Lá, num palco montado ao ar livre, o SonarVillage, apresentam-se grupos menos conhecidos, e, que, por isso mesmo, dão a identidade do festival, que se quer plataforma de novidades. Alguns dos destaques dessa programação são o inglês Kid Acne, que mostra seu hip hop retrô neste sábado, e os ótimos Christopher D. Ashley e Little Dragon, que se apresentaram na quinta. Os músicos do grupo do Congo Konono nº1 não conseguiram vistos de entrada e cancelaram sua participação no festival.

Para a programação dedicada a tecnologia e multimídia, o festival montou uma espécie de parque de diversões hi-tech, no CCCB, chamado SonarMàtica, com jogos interativos e instalações multimídia de ponta.
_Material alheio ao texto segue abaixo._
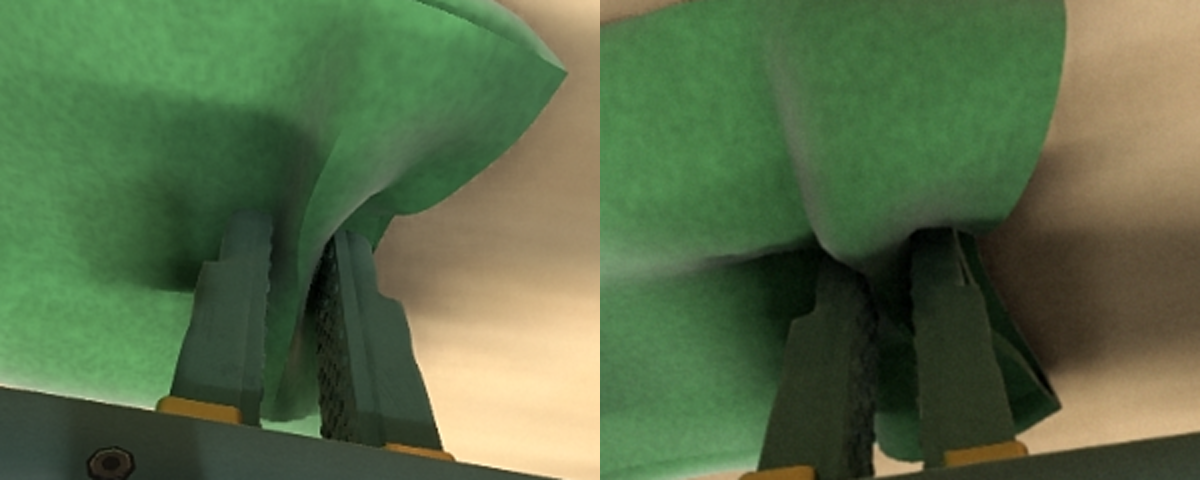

Destaque para "levelHead" (julianoliver.com), espécie de labirinto 3-D, dentro de um cubo; "We Are the Time, We Are the Famous" (www.fabrica.it), uma bonita instalação interativa em vídeo que cria imagens espectrais dos visitantes, e "The Beijing Accelerator" (www.marnixdenijs.nl), espécie de cinema 360º em plataforma individual.
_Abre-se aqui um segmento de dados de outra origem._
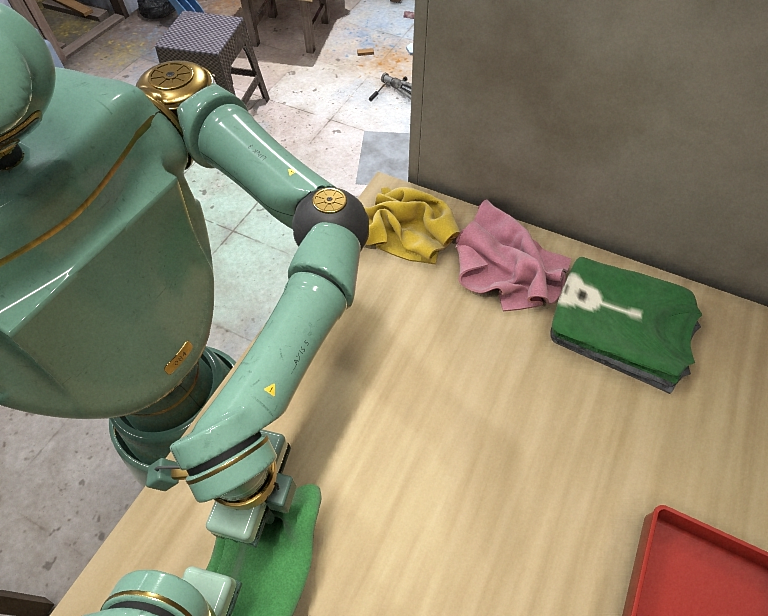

Filmes de curta e média metragem estão na programação diária do festival, com destaque para "Part of the Weekend Never Dies", que registra uma turnê do grupo belga Soulwax, em 2006, e "What the Future Sounded Like", documentário sobre o EMS, estúdio pioneiro de música eletrônica, nos anos 60, no Reino Unido.

Além dessas programações, os visitantes podem ainda ver uma exposição em cartaz no CCCB, que reuniu dez fotógrafos da agência Magnus para refletir sobre a influência do cinema em seu trabalho. Destaque para o tocante audiovisual (projeção de filmes e fotos) apresentado pelo belga Harry Gruyaert, que fala sobre o fim do amor à luz de Michelangelo Antonioni.

O Sónar acontece até o próximo sábado (21), e trará, entre outras, apresentações de Diplo, Buraka Som Sistema, MIss Kittin', Roísín Murphy e Camille, além dos veteranos oitentistas do Madness e Yazoo.